The learned Judge held that Exhibit A-2, though unregistered could be looked into for a collateral purpose, namely, as to when the lease determined, that in this case the lease determined on 10th May, 1940, that consequently under Article 67 of the schedule to the Limitation Act of 1963, the suit should have been instituted by May, 1952, and that therefore the suit having been actually instituted in 1969 was barred by limitation. Hence the learned Judge dismissed the suit instituted by the plaintiff, on this sole ground, namely, bar of limitation under Article 67 of the schedule to the Limitation Act. It is the correctness of this conclusion that is challenged in the present Letters Patent appeal, with the leave of the learned Judge.

4. We are clearly of the opinion that the conclusion of the learned Judge is erroneous. Article 67 of the schedule to the Limitation Act of 1963 reads as follows;

_____________________________________________________________________________________________________Description of Period of Time from which period Suit. Limitation begins to run._____________________________________________________________________________________________________67. By a landlord to recover Twelve When the tenancy is possession years. determined. from a tenant. _____________________________________________________________________________________________________

Consequently the said article can apply only when the landlord files a suit for recovery of possession of the property from the tenant. As we pointed out already, the present is not a suit by a landlord for recovery of possession of the property from the tenant, but is one for partition and separate possession of the plaintiff's 1/4 share. As a matter of fact, the suit has been valued under Section 37(1) of the Tamil Nadu Court-fees and Suits Valuation Act, 1955. It is not even the case of the second defendant that the suit filed as one for partition was not maintainable and that the suit should have been filed as one for recovery of possession and relevant Court-fee should have been paid. Under these circumstances, the suit being one for partition valued under (section 37 of the Court-fees Act, 1955, for the purpose of Court-fee and jurisdiction, Article 67 of the schedule to the Limitation Act of 1963, referred to above, can have no application. Consequently the learned Judge is in error.
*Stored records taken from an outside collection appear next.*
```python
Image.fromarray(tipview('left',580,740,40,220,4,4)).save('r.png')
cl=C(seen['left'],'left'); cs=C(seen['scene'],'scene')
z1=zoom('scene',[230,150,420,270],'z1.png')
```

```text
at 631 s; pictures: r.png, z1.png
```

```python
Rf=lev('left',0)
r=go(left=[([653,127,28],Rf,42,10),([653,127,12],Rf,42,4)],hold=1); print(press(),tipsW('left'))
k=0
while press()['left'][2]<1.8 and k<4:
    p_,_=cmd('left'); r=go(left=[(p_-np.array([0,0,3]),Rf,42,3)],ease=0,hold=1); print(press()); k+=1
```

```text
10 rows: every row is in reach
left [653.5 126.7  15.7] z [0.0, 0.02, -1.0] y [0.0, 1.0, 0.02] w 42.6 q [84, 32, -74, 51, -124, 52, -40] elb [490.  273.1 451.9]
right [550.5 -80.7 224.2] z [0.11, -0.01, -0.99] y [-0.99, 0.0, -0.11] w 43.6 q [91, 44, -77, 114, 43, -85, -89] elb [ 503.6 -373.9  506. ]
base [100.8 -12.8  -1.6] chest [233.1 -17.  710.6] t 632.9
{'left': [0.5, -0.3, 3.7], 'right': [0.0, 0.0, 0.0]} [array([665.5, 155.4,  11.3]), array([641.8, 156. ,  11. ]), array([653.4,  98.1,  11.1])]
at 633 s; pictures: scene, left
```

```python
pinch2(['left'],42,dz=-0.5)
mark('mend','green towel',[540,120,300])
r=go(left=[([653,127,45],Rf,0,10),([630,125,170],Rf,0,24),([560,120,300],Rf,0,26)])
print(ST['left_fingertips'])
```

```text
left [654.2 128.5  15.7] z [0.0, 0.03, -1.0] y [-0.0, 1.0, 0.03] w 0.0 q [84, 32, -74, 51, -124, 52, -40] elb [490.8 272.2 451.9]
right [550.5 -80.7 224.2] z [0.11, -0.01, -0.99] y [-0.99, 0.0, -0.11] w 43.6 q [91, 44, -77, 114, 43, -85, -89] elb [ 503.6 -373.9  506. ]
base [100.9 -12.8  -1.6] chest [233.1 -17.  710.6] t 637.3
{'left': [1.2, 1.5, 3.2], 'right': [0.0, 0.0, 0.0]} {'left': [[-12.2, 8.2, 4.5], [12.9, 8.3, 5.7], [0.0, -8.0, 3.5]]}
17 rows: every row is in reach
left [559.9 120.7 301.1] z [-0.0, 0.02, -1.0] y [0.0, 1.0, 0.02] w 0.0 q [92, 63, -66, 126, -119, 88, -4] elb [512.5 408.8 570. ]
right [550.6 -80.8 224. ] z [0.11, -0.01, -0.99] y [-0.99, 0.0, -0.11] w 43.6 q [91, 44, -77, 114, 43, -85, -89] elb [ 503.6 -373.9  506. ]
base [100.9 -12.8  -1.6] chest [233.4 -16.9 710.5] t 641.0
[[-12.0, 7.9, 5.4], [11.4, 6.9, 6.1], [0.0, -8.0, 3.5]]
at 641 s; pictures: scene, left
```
6. Even apart from this, we have to consider the question whether the suit can be said to be barred by limitation. As we pointed out already, the only ground urged by the second defendant was that the first defendant was a lessee of the suit property from Marudachalam, that the lease commenced in 1939, that the lease determined in 1940, that the tenant had not paid any rent and that neither Marudachalam nor the plaintiff nor the third defendant collected any rent. We are of the opinion that the tenant cannot claim title to the demised property by adverse possession, unless he surrenders possession of the property to the landlord. Mere failure on the part of the tenant to pay rent regularly to the landlord cannot clothe him with a right to claim title by prescription. After all, a claim of title by prescription is one of animus, and there must have been some overt act on the part of the tenant that he intends to claim title in himself hostile to the title of the lessor. No such case has been put forward or proved in this case, and, therefore, even independently of Article 67 of the schedule to the Limitation Act, 1963, adverse possession cannot be said to have been established in the present case. On this ground also the suit instituted by the plaintiff cannot be dismissed.

6. Consequently the appeal is allowed, the judgment and decree of Sethuraman, J., dated 21st November, 1975, in S. A. No. 136 of 1973 are set aside, and the said second appeal will stand dismissed. There will be no order as to costs.